When people talk about how much a CEO like Stumpf makes, they are usually basing the number on something called ” estimated fair value” (EFV) of his or her stock options and stock awards. But that doesn’t represent what Stumpf puts in his bank account and reports on his tax return. In the case of stock options, that estimate derives from a celebrated economic theorem, often referred to as the “Black-Scholes” model after the two economists who formulated it. But the real numbers require looking at “actual realized gains” (ARG) — that’s how much stock-based pay is worth at the time executives actually cash in.

When you use the EFV metric, Stumpf’s compensation numbers from 2006-2015, for example, add up to add up to $179 million. That’s a lot of money, to be sure, but if you use the correct ARG numbers, you see that Stumpf’s taxable, take-home pay for those years was actually $259 million. That’s 1.45 times more than the vast majority of reports indicate.

Even the most progressive organizations have been incorrectly stating CEO pay, says Lazonick. The AFL-CIO, for example, has long decried a ratio of CEO-to-average-worker pay of about 350:1. The actual figure, according to Lazonick’s research, is more like 700:1. He warns that people need to realize that they have been given false information.

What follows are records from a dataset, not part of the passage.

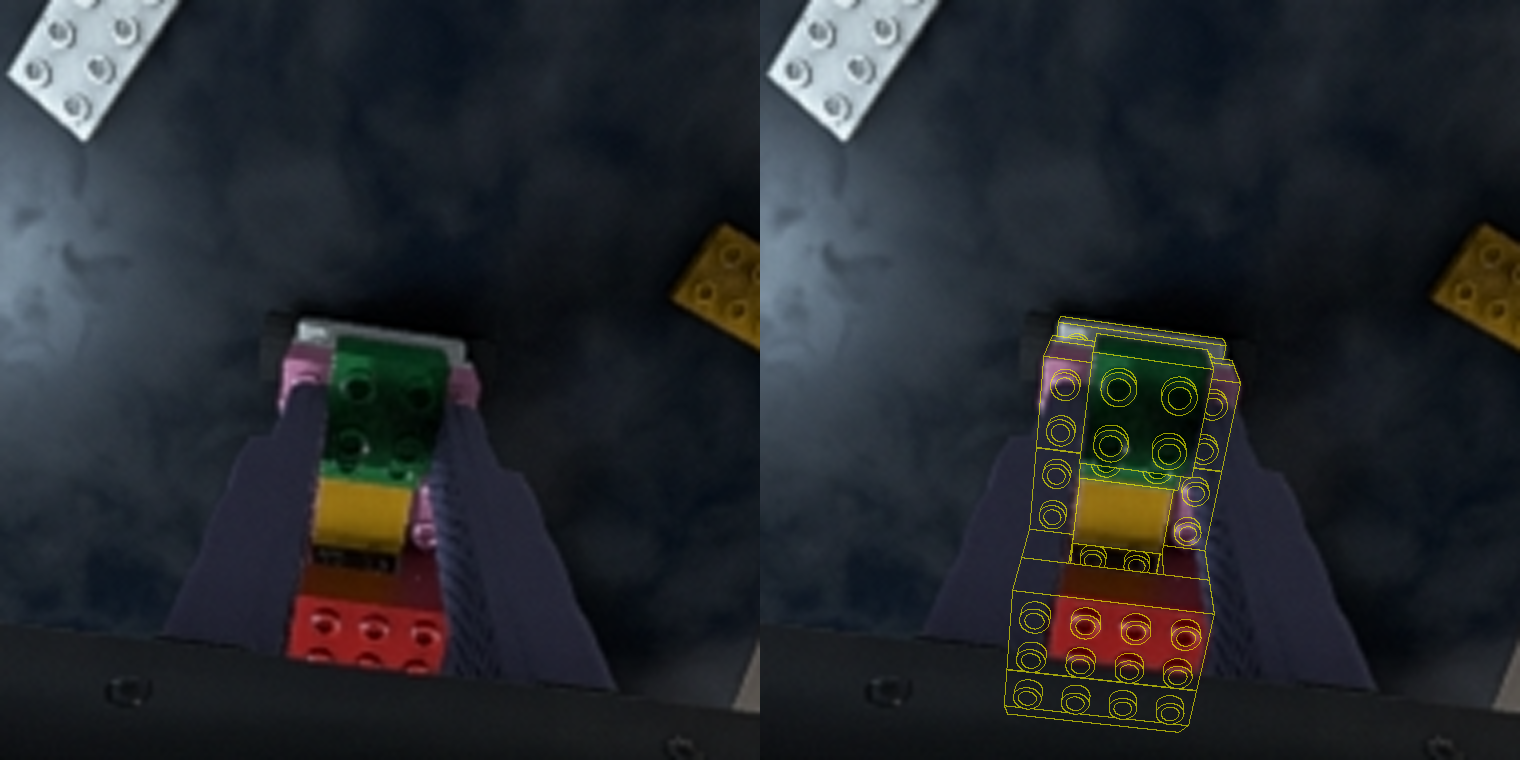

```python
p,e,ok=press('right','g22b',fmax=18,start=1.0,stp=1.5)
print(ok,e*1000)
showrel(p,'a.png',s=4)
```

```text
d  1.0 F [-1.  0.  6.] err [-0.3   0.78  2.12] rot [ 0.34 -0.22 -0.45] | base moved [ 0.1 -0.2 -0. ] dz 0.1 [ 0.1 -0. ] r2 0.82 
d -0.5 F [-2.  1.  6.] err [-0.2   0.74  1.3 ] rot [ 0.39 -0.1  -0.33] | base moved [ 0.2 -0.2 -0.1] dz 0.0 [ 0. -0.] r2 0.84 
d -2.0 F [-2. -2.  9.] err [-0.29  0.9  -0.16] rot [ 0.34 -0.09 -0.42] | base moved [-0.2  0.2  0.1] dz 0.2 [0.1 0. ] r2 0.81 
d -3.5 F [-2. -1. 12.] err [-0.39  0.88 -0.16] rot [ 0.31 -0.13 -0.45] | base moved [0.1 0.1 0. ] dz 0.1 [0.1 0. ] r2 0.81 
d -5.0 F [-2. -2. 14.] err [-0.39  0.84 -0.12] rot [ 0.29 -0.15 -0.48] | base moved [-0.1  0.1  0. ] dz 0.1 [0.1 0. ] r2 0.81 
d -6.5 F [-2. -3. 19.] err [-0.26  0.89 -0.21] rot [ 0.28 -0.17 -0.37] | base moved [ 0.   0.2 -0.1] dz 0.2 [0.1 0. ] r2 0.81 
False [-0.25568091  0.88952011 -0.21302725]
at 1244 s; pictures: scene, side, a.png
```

Reporters and others who are questioning executives on these things just quote the wrong numbers. The executives must be laughing all the way to the bank. The ones who are doing all the buybacks and the price gouging and the scams to get their stock prices up are the same ones for whom the actual realized gains are far out-pacing this phony metric of estimated fair value. The public is being mislead.

The actual numbers that determine what executives take home reflect stock price volatility — the kind of volatility that happens, for example, when a buyback or cross-selling scam jacks up the price.

No wonder executives are happy that nobody understands it. There’s no accountability if there’s faulty accounting.

Lazonick and his colleagues were surprised when they found out how far off reported estimates of actual CEO pay have been:

Once we really took a deep dive into how to estimate executive compensation, we realized how complicated it is to understand. We knew there was a problem of measurement, but we didn’t know how systemic it was or the extent of it. The reality is astonishing.

Lazonick points out that while understanding the CEO pay numbers is important, even more important is realizing what’s driving those numbers. Executives engage in stock price manipulations schemes because they expect to time the market and take home giant piles of money when those prices rise temporarily.

Stock buybacks that shortchange workers and scams that defraud customers drive the numbers. They fatten the banks accounts of executives and leave everyone else high and dry.

It would be helpful, of course, if regulators would catch misconduct and fraudulent activity earlier, but ultimately, says Lazonick, the solution must come from taking on the corrupt culture of self-centered stock manipulation behind these activities.

The fix, he says, is a relatively simple one.

The rule that was changed in 1982 has become a big problem. The SEC should not allow stock buybacks that encourage corporate executives to benefit from stock-price manipulation and to engage in unethical behavior. It’s time that we recognize how corrupting to business and how damaging to our economy this has become.